Traversing scene graph

Visualization Scene Graph can be traversed with the help of visitors.

Each scene node accepts a visitor which must be a subclass of an abstract class ModelPrs_SceneNodeVisitor with overridden methods. If the redefined VisitEnter() method returns false then the respective subgraph will not be visited.

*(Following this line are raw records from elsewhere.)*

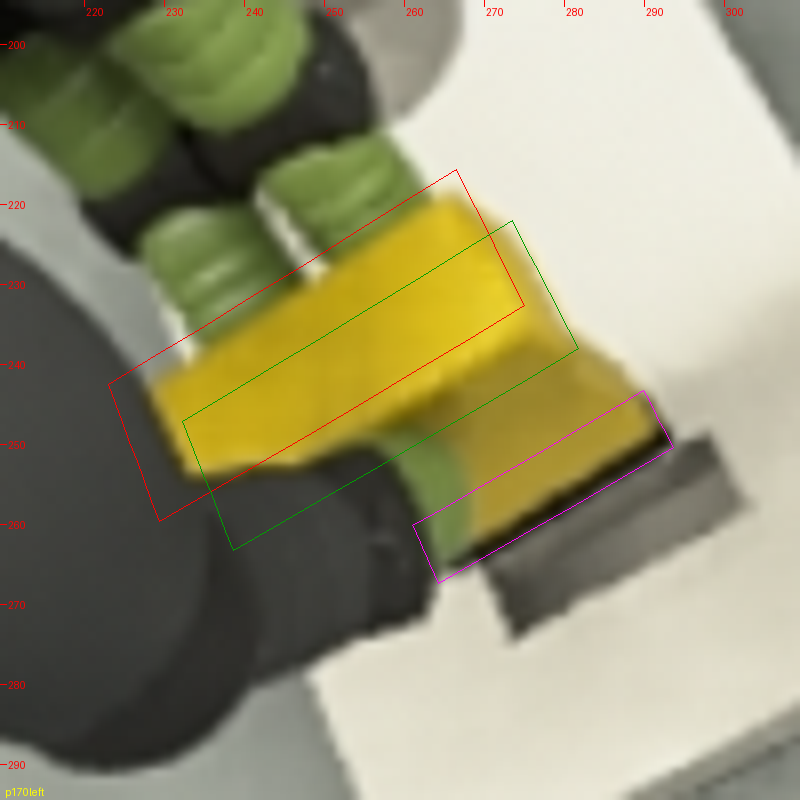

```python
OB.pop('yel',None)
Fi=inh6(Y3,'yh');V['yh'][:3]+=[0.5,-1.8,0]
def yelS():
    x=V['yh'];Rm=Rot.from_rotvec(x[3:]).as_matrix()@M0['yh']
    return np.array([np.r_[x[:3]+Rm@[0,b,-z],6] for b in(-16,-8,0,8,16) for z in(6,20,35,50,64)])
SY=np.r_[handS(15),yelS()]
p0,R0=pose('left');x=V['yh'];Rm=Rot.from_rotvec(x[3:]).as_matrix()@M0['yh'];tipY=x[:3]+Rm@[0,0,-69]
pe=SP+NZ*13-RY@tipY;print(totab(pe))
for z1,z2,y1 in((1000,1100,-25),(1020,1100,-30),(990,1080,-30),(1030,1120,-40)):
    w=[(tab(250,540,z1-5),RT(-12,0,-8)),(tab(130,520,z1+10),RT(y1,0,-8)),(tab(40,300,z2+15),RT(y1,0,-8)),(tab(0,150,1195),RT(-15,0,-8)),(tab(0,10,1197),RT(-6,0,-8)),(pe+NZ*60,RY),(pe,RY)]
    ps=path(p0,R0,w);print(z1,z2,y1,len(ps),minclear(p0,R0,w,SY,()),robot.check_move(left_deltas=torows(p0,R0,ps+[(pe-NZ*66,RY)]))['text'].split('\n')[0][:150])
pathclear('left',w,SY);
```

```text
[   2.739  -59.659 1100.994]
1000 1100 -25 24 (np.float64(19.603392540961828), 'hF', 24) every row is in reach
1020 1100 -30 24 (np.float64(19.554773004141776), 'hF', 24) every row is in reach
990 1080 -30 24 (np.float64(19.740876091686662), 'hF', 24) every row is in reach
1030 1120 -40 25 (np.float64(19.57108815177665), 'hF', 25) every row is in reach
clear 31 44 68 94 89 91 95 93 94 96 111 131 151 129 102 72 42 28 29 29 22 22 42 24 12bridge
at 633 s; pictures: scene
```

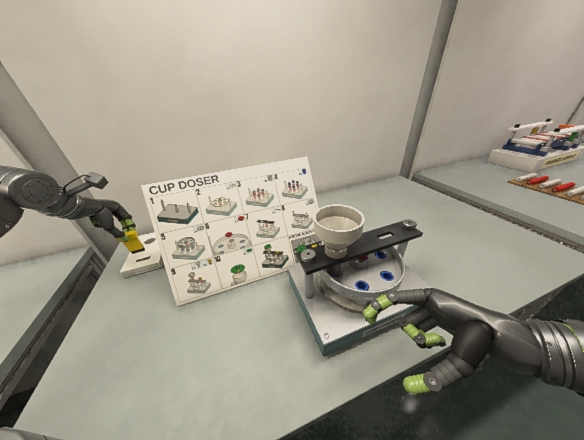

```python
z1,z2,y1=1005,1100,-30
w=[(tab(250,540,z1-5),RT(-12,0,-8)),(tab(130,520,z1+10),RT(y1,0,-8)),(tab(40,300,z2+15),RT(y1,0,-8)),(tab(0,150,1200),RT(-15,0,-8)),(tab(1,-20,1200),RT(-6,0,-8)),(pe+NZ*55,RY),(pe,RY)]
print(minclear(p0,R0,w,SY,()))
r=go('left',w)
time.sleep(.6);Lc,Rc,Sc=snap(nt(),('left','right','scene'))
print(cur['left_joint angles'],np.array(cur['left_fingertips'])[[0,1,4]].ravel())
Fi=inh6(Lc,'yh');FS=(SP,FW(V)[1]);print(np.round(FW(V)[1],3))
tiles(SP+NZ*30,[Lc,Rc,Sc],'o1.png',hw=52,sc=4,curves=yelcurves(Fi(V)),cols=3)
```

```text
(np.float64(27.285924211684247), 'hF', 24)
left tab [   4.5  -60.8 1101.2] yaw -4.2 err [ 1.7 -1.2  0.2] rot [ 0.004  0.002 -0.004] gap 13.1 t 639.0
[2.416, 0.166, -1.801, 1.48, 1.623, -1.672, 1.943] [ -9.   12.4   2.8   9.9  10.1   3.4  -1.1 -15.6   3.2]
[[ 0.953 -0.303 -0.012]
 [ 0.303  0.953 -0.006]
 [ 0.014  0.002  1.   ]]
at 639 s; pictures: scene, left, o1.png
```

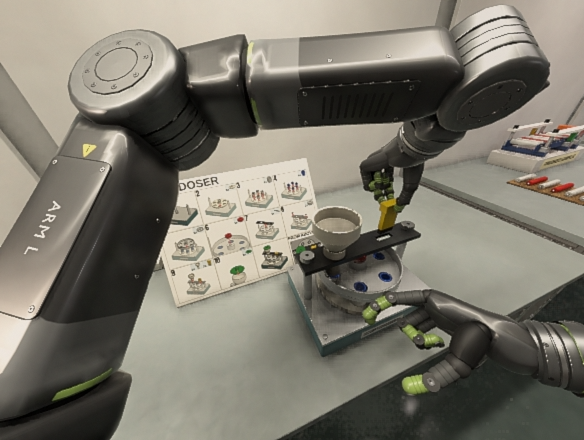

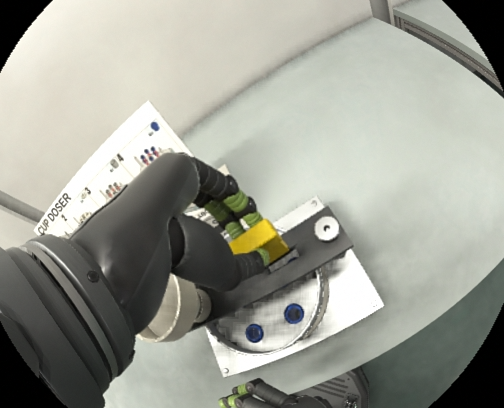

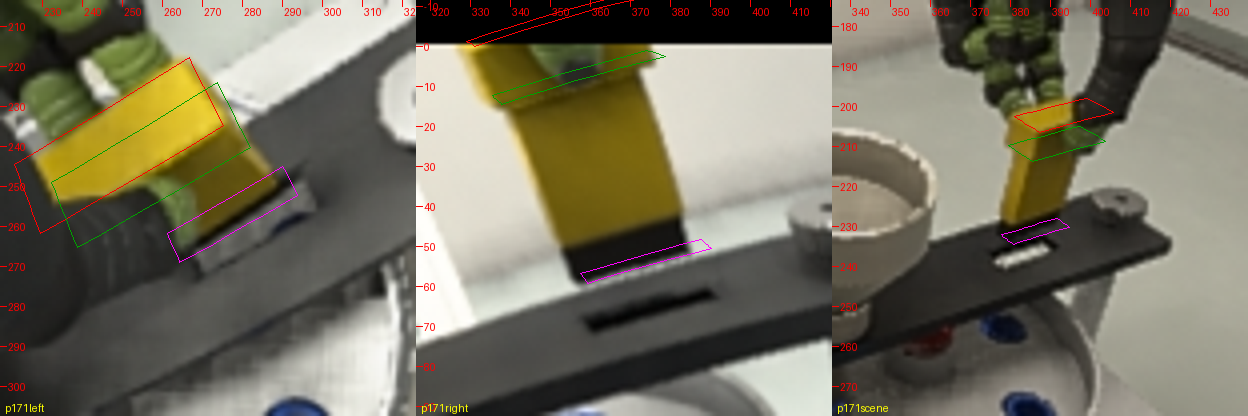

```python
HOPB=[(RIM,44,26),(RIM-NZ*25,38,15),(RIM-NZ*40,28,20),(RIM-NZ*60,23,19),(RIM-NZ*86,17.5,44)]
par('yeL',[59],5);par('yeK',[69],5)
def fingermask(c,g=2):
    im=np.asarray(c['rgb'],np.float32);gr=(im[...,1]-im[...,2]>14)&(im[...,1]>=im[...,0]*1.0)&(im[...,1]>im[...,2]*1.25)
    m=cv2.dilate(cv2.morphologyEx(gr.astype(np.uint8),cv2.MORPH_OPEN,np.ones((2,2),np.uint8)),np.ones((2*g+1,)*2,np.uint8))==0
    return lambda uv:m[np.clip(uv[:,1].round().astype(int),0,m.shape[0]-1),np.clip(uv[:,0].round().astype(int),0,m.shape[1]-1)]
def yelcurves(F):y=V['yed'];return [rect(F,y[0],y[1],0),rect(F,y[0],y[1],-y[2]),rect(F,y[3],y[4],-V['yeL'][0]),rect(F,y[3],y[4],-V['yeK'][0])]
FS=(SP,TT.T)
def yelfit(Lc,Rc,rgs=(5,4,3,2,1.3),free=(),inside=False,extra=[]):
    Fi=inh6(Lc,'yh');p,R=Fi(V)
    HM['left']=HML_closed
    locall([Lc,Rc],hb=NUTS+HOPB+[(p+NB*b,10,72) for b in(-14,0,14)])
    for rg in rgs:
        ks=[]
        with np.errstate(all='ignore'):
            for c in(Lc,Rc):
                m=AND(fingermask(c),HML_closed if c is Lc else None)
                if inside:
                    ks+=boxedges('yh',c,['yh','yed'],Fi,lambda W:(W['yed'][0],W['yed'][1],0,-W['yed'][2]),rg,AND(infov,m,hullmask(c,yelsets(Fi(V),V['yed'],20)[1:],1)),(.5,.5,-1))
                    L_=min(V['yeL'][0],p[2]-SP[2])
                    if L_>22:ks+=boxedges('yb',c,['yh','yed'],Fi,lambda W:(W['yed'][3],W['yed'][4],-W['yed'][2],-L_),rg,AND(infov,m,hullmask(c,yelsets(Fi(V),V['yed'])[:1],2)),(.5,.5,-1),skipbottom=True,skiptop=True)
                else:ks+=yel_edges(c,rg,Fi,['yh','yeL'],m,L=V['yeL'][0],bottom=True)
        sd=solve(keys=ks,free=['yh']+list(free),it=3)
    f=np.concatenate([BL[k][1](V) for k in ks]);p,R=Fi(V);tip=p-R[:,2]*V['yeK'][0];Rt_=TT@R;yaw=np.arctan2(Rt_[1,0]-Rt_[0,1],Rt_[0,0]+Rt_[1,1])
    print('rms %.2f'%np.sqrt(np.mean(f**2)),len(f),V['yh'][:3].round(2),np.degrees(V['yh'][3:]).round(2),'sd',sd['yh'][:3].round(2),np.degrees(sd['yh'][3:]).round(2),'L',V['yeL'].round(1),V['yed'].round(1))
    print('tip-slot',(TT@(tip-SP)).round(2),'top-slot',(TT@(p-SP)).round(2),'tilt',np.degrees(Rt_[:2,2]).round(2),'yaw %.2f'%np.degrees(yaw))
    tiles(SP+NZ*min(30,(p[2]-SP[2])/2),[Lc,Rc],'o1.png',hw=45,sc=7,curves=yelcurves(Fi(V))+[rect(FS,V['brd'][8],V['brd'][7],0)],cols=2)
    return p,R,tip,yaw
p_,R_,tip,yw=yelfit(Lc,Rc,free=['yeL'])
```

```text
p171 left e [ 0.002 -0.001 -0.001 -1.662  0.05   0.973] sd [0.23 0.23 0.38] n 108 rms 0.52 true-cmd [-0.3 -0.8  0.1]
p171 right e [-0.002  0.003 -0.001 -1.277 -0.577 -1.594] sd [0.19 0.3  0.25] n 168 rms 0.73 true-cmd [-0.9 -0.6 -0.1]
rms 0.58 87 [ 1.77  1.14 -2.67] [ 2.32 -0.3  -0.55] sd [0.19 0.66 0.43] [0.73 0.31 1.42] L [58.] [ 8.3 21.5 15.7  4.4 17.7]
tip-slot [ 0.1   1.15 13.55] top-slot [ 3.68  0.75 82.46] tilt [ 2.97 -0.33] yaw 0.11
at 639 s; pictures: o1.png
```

The following example demonstrates how to count of all scene nodes:

class SceneNodeCounter : public ModelPrs_SceneNodeVisitor
{
public:
SceneNodeCounter() : myNodeCount (0) { }
bool VisitEnter (const ModelPrs_SceneNode& /*theNode*/) override { ++myNodeCount; return true; }
void VisitLeave (const ModelPrs_SceneNode& /*theNode*/) override { }
size_t NodeCount() const { return myNodeCount; }
private:
size_t myNodeCount;
};
SceneNodeCounter aCounter;
aNode.Accept (aCounter);
std::cout << "Node count: " << aCounter.NodeCount() << std::endl;

Node attributes inheritance

The following rules determine how attributes redefined in sub-nodes (i.e. downward when traversing the scene graph) are taken into account:

AtrributeRule
AppearanceCombine with parent's
Display modeOverrides parent’s if defined, or inherited from parent otherwise.
GeometryUsed wherever explicitly defined.
Selection modeOverrides parent’s if defined, or inherited from parent otherwise.
TransformationMultiplication
Visibility modeBoolean AND. Thus, if the node is invisible then its sub-graph is invisible.